Kind of a poor man’s OpenAccess database (http://openeda.org).

Now there would be a useful addition for Ruby EDA… Ruby bindings to
OpenAccess. Not a trivial project though.

There are a few open source lex and yacc files for parsing verilog. I wonder
if anyone has used racc or some other Ruby tool to make a Ruby verilog parser?
That would be a very handy addition to a rubyEDA website.

···

On Apr 4, Phil Tomson wrote:

So you essentially have a Verilog parser written in Ruby?

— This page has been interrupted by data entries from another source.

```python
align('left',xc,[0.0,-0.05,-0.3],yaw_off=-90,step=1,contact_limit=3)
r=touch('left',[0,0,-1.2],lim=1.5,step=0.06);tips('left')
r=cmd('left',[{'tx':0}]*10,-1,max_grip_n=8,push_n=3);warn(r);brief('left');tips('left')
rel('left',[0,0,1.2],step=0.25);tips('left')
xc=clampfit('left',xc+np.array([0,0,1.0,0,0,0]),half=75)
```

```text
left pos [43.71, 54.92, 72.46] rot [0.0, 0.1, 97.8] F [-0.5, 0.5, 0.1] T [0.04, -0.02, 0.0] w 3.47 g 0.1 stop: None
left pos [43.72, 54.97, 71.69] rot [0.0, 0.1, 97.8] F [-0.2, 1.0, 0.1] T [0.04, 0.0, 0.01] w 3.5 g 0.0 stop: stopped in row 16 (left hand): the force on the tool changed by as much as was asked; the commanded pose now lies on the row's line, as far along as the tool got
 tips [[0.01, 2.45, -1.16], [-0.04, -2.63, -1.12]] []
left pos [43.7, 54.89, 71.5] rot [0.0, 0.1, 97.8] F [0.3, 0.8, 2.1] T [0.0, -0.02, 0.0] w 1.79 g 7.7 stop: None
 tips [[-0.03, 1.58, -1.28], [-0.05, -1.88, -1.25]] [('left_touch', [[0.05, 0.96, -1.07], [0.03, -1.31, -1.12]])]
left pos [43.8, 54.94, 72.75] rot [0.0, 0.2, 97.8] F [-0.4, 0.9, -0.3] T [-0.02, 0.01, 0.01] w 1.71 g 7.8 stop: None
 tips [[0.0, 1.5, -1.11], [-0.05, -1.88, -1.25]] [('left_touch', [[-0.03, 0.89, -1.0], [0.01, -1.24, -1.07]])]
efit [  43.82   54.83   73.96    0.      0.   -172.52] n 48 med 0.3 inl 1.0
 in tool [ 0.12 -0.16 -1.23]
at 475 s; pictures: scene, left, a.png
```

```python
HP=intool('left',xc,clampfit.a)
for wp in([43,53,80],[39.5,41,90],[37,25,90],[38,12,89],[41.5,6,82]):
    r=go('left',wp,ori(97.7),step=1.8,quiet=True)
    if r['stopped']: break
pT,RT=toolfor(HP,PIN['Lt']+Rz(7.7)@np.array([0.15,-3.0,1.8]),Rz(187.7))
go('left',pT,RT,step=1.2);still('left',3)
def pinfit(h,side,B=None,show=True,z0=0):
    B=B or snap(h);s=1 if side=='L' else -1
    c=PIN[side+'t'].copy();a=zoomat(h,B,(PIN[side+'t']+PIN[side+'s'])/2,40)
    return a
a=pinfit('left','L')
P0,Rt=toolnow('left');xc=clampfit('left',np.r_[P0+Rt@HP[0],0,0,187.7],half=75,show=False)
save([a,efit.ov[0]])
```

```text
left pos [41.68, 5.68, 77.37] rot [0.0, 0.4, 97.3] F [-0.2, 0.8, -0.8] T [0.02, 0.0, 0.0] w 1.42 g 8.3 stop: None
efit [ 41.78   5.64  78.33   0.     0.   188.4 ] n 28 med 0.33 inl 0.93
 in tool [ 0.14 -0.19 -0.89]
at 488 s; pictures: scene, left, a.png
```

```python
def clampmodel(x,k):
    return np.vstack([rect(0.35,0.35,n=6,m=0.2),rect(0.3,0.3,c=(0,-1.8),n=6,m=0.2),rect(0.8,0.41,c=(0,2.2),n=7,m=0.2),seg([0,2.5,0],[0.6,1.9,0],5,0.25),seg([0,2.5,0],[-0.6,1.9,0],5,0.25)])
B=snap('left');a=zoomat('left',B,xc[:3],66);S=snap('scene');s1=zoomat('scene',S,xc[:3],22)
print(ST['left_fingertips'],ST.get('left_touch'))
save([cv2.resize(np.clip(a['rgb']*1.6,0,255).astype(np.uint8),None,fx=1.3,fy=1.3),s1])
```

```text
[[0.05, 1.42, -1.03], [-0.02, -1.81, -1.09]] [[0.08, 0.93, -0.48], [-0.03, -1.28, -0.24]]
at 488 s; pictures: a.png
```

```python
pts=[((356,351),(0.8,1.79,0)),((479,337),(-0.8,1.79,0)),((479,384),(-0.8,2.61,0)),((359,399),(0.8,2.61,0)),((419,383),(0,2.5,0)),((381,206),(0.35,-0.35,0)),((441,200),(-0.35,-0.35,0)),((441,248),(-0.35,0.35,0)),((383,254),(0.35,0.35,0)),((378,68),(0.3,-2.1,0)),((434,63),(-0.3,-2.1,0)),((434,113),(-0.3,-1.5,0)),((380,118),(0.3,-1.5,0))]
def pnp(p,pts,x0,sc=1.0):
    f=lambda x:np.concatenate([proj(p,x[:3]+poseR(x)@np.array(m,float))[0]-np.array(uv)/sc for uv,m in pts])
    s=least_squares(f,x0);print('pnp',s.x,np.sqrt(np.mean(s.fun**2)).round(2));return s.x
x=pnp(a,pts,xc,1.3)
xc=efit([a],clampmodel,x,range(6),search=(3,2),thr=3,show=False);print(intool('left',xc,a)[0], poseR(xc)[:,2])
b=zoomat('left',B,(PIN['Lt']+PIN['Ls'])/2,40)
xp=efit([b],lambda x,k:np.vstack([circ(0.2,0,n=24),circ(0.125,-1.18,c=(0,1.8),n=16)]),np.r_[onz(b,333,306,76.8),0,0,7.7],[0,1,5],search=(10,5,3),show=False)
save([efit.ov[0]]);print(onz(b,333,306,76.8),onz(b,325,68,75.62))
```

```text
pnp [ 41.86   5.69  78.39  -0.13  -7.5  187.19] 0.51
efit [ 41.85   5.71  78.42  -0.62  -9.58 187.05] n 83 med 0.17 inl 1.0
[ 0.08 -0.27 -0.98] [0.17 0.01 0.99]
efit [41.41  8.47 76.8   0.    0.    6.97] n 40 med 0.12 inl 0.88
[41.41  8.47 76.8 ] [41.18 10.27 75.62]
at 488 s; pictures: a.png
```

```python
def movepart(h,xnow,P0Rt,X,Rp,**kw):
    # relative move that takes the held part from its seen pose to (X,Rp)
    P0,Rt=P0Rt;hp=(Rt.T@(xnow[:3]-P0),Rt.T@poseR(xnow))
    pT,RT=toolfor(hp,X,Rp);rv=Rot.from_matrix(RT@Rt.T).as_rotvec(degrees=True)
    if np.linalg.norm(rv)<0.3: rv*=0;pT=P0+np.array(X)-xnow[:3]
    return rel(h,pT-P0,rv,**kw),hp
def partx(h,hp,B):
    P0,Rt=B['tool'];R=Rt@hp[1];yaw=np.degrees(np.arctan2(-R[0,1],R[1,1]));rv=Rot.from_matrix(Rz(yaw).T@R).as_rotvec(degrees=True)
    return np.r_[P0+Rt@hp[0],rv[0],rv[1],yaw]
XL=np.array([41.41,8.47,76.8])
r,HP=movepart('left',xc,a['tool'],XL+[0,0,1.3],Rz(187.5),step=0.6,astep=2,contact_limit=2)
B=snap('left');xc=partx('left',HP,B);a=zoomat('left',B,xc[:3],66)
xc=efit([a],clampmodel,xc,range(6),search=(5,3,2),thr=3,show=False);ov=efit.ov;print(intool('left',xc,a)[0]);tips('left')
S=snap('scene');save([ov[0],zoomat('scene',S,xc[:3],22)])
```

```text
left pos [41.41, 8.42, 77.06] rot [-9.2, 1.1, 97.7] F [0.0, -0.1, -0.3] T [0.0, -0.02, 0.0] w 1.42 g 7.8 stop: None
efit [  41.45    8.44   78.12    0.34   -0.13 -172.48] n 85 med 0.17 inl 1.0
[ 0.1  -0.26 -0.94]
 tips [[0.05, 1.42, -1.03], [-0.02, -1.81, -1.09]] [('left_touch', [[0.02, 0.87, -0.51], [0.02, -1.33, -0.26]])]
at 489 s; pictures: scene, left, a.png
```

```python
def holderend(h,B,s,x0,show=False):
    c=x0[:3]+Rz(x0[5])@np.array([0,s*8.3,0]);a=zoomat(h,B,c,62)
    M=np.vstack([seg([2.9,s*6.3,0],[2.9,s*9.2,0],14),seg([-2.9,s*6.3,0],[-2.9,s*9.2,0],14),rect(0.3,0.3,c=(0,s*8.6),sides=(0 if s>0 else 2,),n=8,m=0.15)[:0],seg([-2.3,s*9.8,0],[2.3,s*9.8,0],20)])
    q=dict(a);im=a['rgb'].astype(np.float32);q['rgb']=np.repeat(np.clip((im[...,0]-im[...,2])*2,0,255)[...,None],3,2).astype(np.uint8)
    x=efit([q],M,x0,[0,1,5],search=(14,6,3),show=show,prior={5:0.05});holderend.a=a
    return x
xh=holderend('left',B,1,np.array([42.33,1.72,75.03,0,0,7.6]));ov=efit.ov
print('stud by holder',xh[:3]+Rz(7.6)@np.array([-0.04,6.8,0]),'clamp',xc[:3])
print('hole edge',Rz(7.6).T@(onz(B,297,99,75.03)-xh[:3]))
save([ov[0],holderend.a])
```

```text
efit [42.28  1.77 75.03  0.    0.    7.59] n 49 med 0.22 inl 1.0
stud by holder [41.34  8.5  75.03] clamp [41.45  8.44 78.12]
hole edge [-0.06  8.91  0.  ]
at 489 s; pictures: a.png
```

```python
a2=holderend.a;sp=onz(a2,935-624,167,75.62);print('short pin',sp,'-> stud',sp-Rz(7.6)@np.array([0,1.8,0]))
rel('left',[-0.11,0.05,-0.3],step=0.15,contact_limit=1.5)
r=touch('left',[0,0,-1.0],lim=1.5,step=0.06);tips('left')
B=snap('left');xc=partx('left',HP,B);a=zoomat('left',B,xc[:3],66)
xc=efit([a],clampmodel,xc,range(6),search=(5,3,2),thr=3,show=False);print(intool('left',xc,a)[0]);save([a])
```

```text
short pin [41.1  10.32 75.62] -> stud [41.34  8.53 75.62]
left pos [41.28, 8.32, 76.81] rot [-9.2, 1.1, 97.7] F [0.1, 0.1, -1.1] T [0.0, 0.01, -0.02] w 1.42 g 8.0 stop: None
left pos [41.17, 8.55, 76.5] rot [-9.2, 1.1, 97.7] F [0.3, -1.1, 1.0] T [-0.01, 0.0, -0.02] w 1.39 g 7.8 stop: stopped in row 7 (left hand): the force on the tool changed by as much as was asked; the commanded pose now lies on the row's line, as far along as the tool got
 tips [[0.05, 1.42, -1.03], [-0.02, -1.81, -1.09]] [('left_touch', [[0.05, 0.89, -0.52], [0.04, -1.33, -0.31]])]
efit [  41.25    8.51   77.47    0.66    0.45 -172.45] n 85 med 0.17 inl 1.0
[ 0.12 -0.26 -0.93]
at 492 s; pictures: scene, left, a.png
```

Is this something that you could release?

Phil


---------------------------------------------- | --------------------------
Brett Williams | (970) 288-0475

Agilent Technologies brett_williams@agilent.com

In article 20030403231708.GA31723@vor-lord.ftc.agilent.com,

···

Brett H. Williams brett_williams@agilent.com wrote:

On Apr 4, Phil Tomson wrote:

So you essentially have a Verilog parser written in Ruby?

Is this something that you could release?

Phil

No, although that would be kind of neat and useful to share. I wish that I
did.

It’s a SWIG/Ruby wrapper around a C++ project. One of the C++ project’s
abilities is to parse verilog (via a C lex/yacc parser linked in). Really it’s
a logical connectivity database, with optional extensions for VLSI artwork.
Kind of a poor man’s OpenAccess database (http://openeda.org).

Now there would be a useful addition for Ruby EDA… Ruby bindings to
OpenAccess. Not a trivial project though.

There are a few open source lex and yacc files for parsing verilog. I wonder
if anyone has used racc or some other Ruby tool to make a Ruby verilog parser?
That would be a very handy addition to a rubyEDA website.

Or, I wonder how hard it might be to wrap the Icarus Verilog parser so
that it was accessable from Ruby. I’m not sure how seperate the Icarus
parser is from the rest of the simulation engine.